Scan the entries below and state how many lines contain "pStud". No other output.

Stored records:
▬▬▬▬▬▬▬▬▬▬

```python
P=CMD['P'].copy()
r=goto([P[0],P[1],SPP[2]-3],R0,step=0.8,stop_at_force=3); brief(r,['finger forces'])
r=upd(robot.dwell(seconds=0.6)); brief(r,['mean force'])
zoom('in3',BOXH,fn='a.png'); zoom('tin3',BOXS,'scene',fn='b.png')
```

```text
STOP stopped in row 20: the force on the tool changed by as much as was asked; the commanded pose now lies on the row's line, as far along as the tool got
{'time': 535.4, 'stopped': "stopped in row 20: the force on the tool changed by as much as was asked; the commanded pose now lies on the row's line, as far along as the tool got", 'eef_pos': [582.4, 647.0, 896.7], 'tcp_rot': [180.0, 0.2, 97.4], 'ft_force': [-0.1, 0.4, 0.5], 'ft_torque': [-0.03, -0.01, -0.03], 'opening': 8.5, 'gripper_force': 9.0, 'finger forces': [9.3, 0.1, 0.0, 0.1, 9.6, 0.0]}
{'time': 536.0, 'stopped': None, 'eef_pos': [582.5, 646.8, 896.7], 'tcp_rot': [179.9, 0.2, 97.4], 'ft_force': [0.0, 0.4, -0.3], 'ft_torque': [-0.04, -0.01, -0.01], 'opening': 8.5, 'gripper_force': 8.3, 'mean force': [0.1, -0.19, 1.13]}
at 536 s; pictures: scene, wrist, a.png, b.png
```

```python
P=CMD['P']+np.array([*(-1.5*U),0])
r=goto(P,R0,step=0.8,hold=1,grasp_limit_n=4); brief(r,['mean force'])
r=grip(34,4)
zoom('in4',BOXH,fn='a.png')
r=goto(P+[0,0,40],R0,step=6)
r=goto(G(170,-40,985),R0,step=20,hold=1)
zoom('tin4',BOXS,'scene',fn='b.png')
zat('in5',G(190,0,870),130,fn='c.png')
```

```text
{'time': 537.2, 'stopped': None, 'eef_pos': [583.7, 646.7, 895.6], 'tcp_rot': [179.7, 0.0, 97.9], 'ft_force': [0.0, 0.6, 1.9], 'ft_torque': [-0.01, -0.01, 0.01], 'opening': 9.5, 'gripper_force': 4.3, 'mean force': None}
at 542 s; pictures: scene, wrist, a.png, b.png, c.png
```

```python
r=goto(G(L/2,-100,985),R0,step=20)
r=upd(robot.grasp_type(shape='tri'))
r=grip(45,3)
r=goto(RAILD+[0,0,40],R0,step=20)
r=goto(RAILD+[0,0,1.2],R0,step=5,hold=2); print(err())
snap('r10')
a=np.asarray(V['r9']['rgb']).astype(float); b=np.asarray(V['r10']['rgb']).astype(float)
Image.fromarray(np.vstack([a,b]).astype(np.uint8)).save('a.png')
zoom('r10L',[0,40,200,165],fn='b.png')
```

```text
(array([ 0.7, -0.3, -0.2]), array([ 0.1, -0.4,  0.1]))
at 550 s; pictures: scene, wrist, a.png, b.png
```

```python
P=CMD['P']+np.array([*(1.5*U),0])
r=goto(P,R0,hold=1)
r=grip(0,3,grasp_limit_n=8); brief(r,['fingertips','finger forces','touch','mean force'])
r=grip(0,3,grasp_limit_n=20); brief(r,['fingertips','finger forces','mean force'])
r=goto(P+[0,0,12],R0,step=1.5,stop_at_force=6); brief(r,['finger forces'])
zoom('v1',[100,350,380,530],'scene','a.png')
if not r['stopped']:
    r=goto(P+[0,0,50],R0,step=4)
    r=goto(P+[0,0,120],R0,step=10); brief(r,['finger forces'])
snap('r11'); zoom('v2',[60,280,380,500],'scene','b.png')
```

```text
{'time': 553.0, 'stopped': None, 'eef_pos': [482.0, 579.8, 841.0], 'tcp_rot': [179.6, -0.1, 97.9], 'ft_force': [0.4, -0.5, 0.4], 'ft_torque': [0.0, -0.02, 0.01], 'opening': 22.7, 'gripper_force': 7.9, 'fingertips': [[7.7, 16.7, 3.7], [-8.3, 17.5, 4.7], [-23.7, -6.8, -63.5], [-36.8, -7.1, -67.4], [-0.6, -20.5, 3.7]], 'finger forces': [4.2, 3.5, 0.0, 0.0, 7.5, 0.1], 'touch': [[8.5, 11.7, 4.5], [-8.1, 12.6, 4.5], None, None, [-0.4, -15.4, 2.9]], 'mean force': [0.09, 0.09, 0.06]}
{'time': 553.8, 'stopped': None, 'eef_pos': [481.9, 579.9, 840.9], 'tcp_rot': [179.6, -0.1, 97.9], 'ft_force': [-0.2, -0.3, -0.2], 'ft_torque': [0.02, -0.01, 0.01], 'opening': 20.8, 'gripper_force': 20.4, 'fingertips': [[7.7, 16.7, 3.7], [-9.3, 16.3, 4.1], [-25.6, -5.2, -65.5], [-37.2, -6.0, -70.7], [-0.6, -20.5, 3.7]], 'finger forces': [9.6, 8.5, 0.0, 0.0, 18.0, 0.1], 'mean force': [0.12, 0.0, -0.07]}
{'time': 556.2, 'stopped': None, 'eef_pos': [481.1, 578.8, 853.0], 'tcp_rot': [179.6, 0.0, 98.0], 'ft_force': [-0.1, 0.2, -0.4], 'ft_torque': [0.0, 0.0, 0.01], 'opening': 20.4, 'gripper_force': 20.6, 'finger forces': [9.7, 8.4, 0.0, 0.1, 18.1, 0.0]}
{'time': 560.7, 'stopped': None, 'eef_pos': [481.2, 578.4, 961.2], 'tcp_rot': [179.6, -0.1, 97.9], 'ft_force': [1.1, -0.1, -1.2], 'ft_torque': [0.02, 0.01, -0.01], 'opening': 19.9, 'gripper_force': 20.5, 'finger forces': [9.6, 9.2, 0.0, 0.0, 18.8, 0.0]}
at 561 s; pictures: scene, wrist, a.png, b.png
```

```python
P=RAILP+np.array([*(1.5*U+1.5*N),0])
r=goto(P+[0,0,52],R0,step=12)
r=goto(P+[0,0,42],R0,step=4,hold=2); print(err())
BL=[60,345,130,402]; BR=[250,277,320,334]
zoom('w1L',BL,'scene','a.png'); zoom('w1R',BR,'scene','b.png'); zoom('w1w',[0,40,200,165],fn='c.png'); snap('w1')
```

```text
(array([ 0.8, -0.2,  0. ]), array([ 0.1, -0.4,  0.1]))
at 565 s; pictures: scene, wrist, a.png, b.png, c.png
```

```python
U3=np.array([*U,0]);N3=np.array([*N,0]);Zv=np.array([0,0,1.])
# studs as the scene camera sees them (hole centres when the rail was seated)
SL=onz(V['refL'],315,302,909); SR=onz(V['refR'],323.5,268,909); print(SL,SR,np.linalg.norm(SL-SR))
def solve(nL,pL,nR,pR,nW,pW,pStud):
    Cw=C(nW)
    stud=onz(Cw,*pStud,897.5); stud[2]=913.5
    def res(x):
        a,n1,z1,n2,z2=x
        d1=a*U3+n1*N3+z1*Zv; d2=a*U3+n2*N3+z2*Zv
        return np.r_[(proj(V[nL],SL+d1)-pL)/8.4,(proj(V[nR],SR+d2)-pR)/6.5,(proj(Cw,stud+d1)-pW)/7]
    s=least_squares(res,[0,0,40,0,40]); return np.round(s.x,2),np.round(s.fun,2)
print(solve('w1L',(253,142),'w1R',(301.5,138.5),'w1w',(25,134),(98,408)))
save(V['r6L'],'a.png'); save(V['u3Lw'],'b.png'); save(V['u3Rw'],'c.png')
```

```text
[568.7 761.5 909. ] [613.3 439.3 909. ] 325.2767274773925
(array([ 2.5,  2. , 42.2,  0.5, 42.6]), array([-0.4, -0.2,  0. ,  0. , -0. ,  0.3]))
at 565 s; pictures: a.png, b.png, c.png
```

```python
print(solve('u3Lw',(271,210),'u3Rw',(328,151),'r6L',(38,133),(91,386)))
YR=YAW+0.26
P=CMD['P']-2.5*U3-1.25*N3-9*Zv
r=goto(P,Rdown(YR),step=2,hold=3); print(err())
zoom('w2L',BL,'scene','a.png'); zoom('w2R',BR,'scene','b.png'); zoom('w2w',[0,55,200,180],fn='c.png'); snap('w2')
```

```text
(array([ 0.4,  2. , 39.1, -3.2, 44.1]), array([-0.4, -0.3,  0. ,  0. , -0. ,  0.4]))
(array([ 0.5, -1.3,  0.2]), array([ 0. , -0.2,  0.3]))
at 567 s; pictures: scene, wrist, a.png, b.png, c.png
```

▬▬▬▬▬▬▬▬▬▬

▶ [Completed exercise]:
2